Aneleh caiu na risada.
- Ovo?
- É, um gnomo tinha me “emprestado” umas bombas de fumaça que deixam quem cheira meio confuso, meio amalucado. Soltei um monte no covil do dragão e depois entrei embaixo de uma casca de ovo rachada e me aproximei. O dragão foi muito simpático, até me fez umas charadas...
- Tu drogaste o dragão? – Aneleh riu, espantada – quanta fumaça tu usaste...
- Não sei, uns trinta quilos de bomba.
- Por Traptrickia! Daria para vencer uma guerra com isso. Como é que tu arrumaste tanta bomba? São artefatos raros, caros...
- Isso é outra história – disse Tchad. Ele tinha acabado de arrumar um jeito de conquistar Aneleh. Pelo seu tom de voz, sentira que ela adorava histórias, e ele tinha um monte, é claro, uma mais exagerada que a outra. Qual seria o melhor jeito de contar a ela, como Tchad, o incrível, tinha invadido o depósito do gnomo, que tinha trabalhado durante anos para acumular bombas suficientes para adormecer a guarda e livrar seu irmão da prisão...Não, teria que omitir esse detalhe. Aneleh não poderia ficar com dó do gnomo, mesmo que no final o plano dele tenha dado certo, já que todos os prisioneiros do rei tinham fugido e libertado aqueles que estavam acorrentados, enquanto o dragão punha a cidade em chamas. Claro! A história teria que ser contada por Tchad, o herói que libertou os oprimidos. Continuou então – foi assim...

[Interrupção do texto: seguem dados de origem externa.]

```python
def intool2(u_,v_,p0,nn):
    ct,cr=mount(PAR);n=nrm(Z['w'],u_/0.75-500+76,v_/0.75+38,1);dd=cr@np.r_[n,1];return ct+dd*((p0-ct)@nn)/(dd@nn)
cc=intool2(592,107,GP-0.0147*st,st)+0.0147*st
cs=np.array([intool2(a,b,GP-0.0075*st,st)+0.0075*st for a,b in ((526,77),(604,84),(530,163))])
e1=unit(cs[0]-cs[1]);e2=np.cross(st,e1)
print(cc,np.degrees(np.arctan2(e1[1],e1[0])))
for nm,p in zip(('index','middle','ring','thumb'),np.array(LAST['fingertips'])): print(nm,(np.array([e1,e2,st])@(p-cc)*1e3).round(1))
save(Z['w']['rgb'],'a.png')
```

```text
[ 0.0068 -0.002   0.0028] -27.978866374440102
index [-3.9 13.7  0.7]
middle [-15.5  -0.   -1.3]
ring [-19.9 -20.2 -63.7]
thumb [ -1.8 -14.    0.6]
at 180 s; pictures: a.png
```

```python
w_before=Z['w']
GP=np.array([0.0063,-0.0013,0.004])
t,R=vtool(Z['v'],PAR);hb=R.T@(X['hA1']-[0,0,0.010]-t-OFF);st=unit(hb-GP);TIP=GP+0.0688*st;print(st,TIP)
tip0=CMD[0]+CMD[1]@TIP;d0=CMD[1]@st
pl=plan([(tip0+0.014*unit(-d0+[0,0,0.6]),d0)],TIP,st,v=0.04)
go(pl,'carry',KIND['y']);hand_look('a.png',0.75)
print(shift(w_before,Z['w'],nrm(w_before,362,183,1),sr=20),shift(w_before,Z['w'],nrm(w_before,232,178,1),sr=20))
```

- Não foi assim de jeito algum, Tchad – disse Felix – nem escute, elfa, porque ele só vai ficar contanto vantagem. Vamos comer logo de uma vez...Deixe-me ver, frutas e carne seca, pão...Pelos deuses, como isso está duro! – ele arremessou o pão para trás.
- Ei, essa é a minha mochila! – disse Tchad – vá revirar a sua comida. – tomou a mochila das mãos do duende. – Uhn, pelo seu dedo enfaixado vejo que você caiu na minha pequena armadilha...
- Ingrato! Aposto que o meu pão está mais duro que o seu...
Os olhos de Tchad brilharam:
- Quanto? Eu estou sem dinheiro...
- Quem perder vai ter que comer o pão – disse Felix – aceita?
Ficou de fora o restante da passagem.